A recent study offers new insights into the origins of teeth, proposing that the sensitive interior layer of human teeth may have evolved from sensory structures found on the armored skin of ancient fish living about 465 million years ago.
While teeth are well-known for their hard, enamel-covered exterior, it is dentine—the inner layer that transmits sensory information like pressure, temperature, and pain—that plays a crucial role in how teeth function. Researchers have long debated how teeth first evolved, and one hypothesis was that they originated from bumps on the protective exoskeletons of ancient jawless fish. These bumps, called odontodes, had an unclear role until now.
Using advanced 3D imaging technology to scan fossils, scientists discovered that these odontodes contained dentine, suggesting that they served a sensory purpose. This allowed ancient fish to detect environmental changes, such as pressure from contact or variations in water temperature. The findings were published May 21 in the journal Nature.

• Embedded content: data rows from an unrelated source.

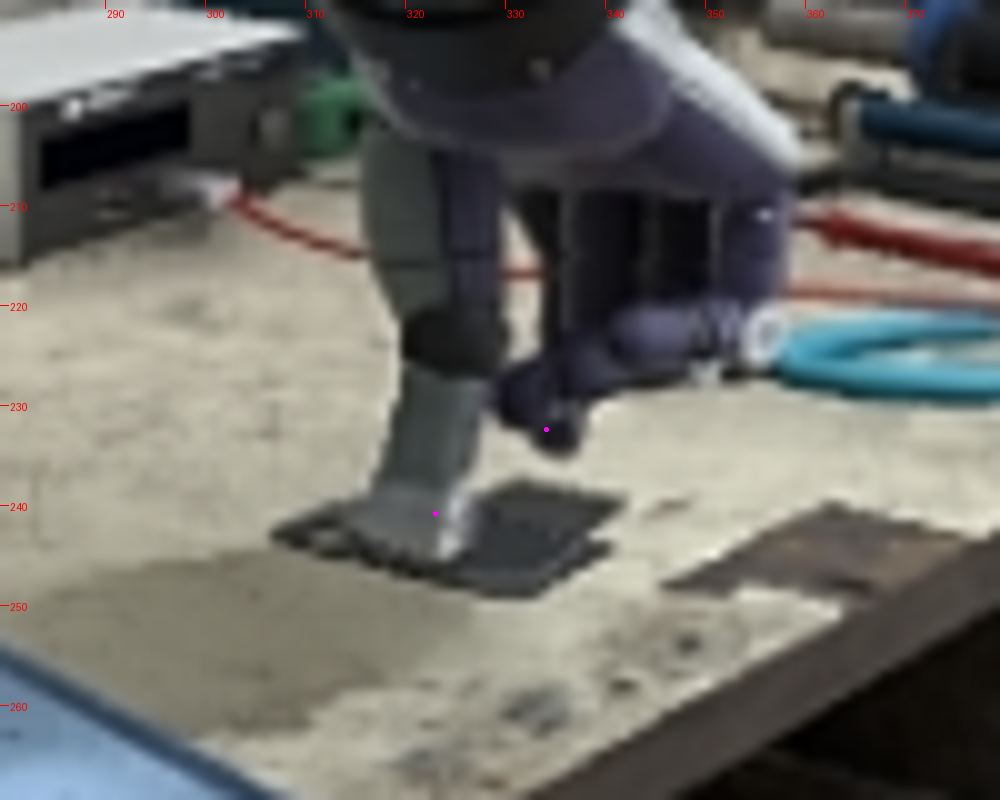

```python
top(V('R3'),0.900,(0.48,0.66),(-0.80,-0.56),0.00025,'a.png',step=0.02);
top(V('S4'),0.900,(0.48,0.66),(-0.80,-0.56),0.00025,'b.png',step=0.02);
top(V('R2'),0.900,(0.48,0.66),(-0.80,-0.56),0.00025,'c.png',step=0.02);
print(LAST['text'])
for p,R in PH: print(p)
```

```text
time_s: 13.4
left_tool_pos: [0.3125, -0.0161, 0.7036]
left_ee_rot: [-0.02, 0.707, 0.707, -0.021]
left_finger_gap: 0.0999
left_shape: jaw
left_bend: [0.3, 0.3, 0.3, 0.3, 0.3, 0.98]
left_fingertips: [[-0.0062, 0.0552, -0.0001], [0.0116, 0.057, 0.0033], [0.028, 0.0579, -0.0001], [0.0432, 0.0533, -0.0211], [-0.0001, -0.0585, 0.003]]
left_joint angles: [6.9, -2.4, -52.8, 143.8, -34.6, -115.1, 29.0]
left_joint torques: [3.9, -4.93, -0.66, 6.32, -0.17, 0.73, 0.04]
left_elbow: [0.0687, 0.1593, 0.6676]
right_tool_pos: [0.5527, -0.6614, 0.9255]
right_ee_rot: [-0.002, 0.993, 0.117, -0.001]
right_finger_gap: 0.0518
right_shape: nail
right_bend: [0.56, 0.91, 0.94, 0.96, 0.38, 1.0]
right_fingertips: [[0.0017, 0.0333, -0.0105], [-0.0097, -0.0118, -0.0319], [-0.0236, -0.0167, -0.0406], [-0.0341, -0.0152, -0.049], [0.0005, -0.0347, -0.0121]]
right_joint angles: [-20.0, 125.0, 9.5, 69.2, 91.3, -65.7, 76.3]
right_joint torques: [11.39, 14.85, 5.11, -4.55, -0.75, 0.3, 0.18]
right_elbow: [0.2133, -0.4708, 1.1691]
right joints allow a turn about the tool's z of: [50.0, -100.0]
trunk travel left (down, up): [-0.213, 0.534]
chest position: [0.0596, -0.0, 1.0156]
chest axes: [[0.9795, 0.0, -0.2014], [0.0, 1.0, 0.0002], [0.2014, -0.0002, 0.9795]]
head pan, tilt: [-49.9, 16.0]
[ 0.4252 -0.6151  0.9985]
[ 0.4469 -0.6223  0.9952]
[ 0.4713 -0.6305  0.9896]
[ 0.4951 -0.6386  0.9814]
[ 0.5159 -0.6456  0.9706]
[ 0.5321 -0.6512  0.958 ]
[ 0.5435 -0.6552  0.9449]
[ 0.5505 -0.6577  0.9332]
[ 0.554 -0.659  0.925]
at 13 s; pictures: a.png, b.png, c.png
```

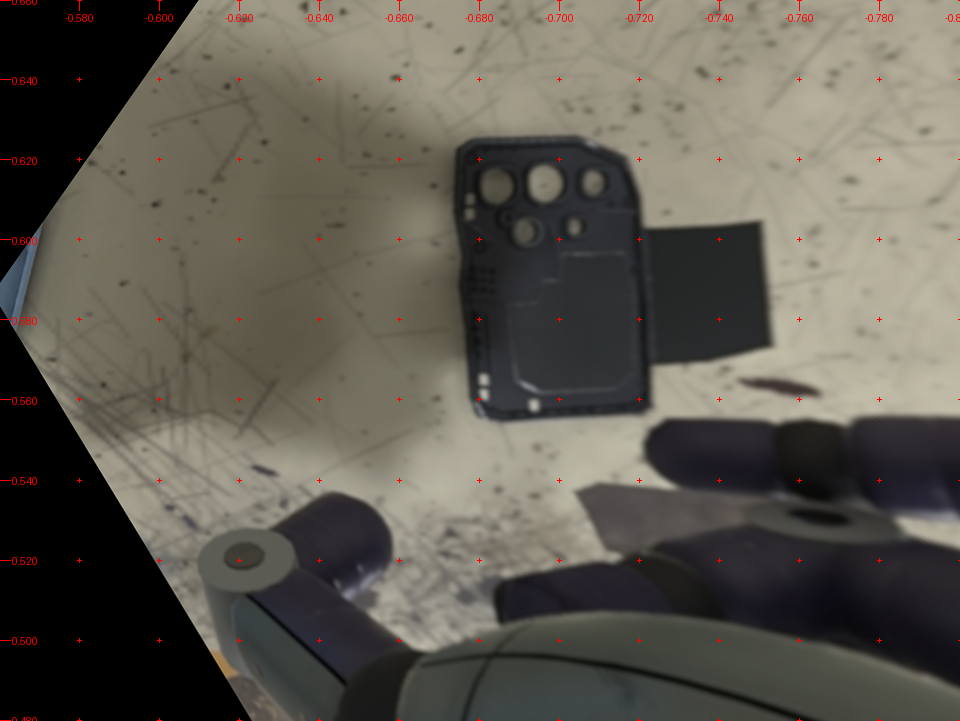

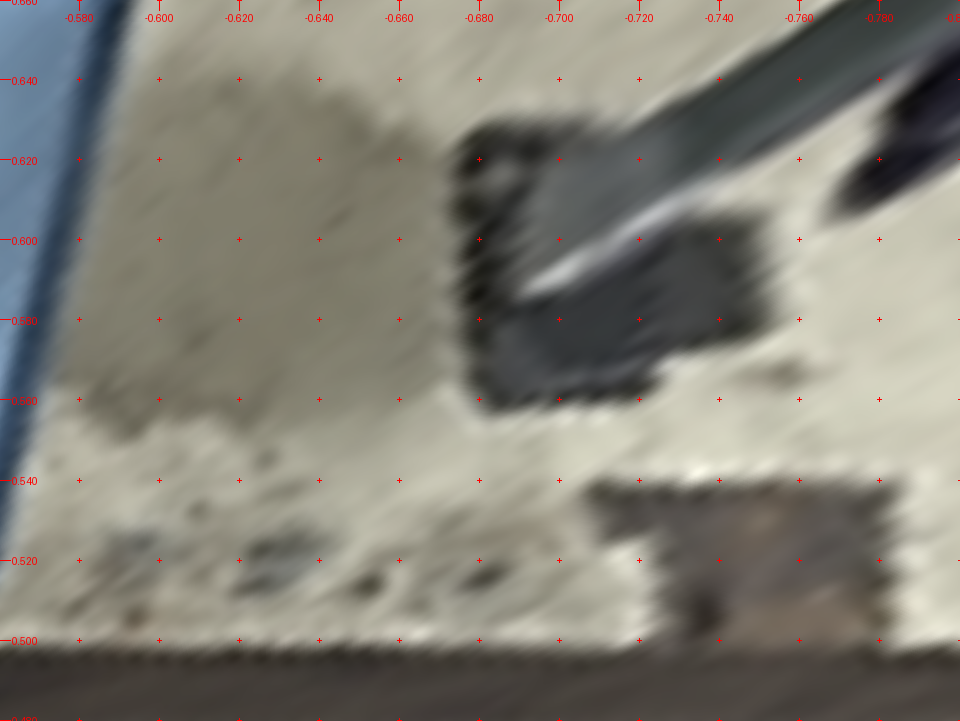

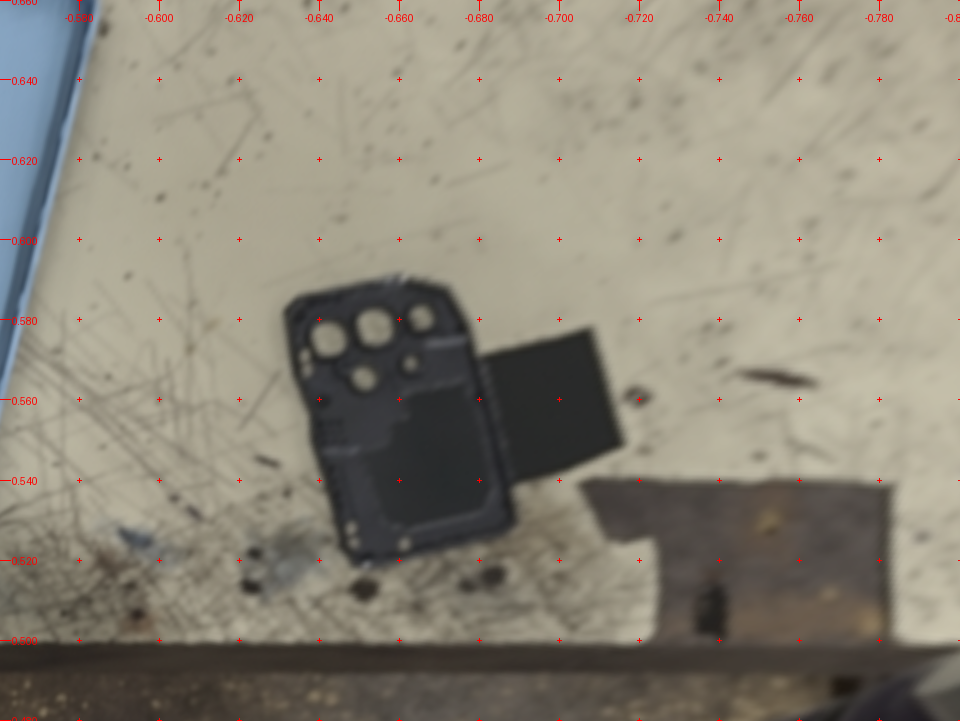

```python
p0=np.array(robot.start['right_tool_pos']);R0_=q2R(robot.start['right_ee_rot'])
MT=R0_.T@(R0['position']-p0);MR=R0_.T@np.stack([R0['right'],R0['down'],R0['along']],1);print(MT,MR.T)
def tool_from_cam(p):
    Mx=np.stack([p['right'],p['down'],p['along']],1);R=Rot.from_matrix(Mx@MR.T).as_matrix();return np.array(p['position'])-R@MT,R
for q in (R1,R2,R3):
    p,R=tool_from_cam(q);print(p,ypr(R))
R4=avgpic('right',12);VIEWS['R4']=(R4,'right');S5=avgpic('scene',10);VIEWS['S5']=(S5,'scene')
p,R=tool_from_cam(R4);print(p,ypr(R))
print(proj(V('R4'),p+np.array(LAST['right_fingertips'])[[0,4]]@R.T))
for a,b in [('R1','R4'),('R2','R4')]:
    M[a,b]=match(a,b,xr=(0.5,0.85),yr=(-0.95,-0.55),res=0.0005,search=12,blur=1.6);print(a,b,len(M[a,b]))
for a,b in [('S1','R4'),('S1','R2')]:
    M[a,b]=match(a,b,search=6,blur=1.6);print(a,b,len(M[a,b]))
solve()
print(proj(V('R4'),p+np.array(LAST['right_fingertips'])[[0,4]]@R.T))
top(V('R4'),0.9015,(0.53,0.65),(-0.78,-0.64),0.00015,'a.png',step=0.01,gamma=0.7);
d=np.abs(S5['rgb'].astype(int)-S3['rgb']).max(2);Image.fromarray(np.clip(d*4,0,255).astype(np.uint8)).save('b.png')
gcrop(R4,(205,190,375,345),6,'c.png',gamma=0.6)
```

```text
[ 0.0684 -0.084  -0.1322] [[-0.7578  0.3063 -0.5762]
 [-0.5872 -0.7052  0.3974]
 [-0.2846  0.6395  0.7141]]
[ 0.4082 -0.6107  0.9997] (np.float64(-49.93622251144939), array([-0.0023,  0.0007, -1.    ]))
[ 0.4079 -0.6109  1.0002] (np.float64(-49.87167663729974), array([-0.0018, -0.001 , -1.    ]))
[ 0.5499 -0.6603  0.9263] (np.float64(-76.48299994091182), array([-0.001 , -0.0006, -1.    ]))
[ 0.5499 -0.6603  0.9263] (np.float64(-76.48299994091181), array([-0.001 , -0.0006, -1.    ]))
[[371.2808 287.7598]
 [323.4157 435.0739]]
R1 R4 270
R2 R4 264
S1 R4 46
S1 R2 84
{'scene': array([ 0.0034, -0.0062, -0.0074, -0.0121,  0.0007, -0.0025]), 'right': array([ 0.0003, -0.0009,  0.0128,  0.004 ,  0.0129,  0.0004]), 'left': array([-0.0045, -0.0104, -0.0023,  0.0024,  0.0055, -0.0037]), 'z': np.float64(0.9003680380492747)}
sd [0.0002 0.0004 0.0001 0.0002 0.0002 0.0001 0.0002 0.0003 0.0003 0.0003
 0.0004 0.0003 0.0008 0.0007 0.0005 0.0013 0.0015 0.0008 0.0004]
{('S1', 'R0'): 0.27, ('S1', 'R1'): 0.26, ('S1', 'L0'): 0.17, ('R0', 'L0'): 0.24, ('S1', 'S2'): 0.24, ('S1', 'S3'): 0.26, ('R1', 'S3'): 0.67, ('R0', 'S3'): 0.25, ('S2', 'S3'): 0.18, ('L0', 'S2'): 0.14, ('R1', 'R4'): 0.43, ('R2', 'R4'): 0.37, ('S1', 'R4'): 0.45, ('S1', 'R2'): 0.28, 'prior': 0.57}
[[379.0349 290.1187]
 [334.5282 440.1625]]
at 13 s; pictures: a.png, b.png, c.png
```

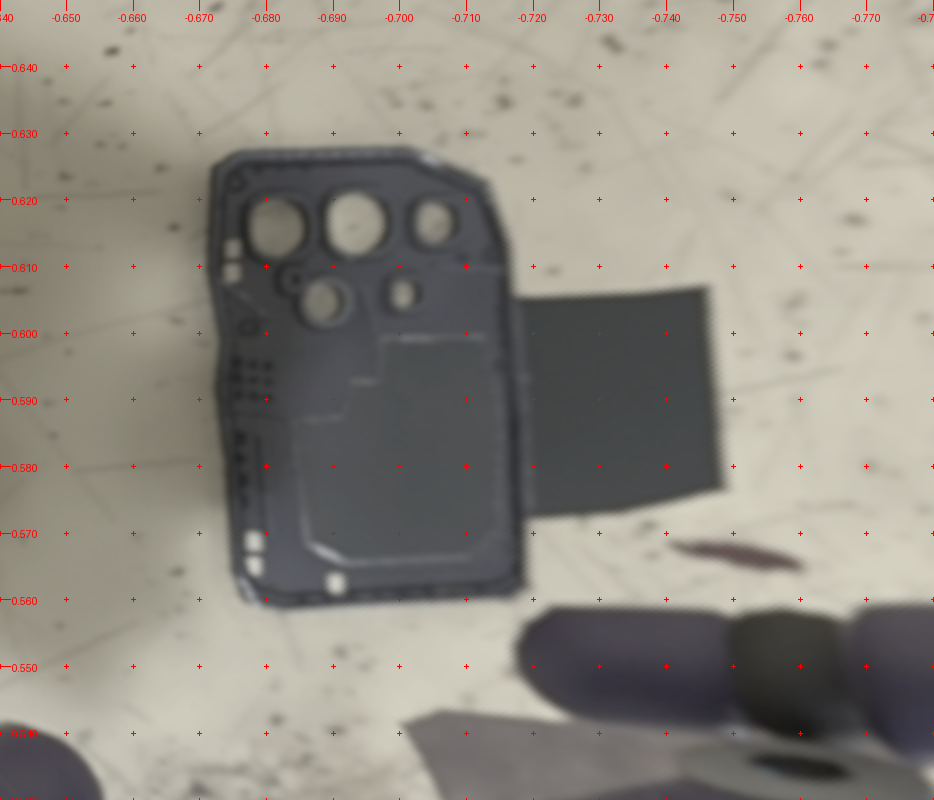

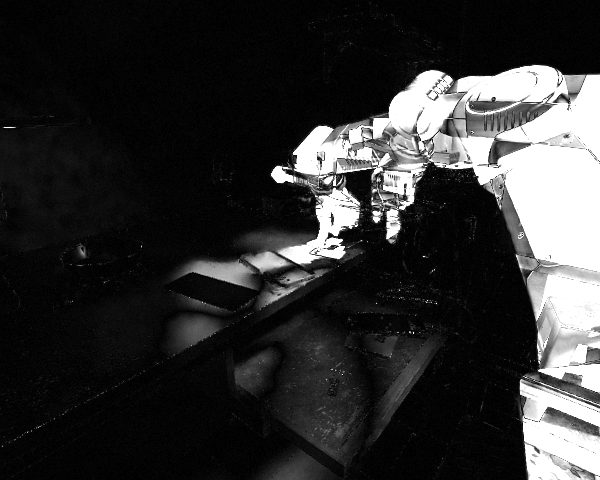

Lead author Dr. Yara Haridy of the University of Chicago explained that these dentine-filled bumps may have functioned like sensory organs, helping the fish respond to their surroundings. The study also revealed similarities between these odontodes and structures called sensilla, sensory organs found on the shells of modern crustaceans like crabs and shrimp. Sensilla and odontodes evolved independently in different animal groups—a phenomenon known as evolutionary convergence.
The study further clarified the classification of a fossil species called Anatolepis, previously thought to be an early fish. Detailed scans showed that Anatolepis was actually an arthropod, more closely related to invertebrates like crabs. This correction helps refine the understanding of early vertebrate evolution.
Fossils of ancient jawless fish such as Eriptychius and Astraspis confirmed the presence of dentine-containing odontodes. These fish, living during the Ordovician period roughly 485 to 444 million years ago, inhabited seas shared with large predators like giant cephalopods and sea scorpions. The sensory bumps on their armor likely played a vital role in detecting predators and navigating their environment.
Modern fish, including sharks and some catfish, retain small tooth-like structures called denticles on their skin, which share similarities with ancient odontodes. Haridy’s research showed that these denticles are connected to nerves, further supporting the idea that early teeth and skin structures were sensory in function before becoming adapted for feeding.
The study suggests that genetic mechanisms responsible for forming odontodes in armored fish may have been repurposed over time to develop teeth inside the mouth, especially as jaws evolved. This evolutionary pathway highlights how structures initially serving one purpose—such as sensing the environment—can be adapted for new functions like feeding.
Experts not involved in the study praised the use of modern imaging to clarify longstanding questions about early vertebrates and the origins of hard tissues like dentine. The findings also challenge the assumption that teeth and scales primarily evolved for protection or feeding, proposing instead that sensory functions were key drivers in their development.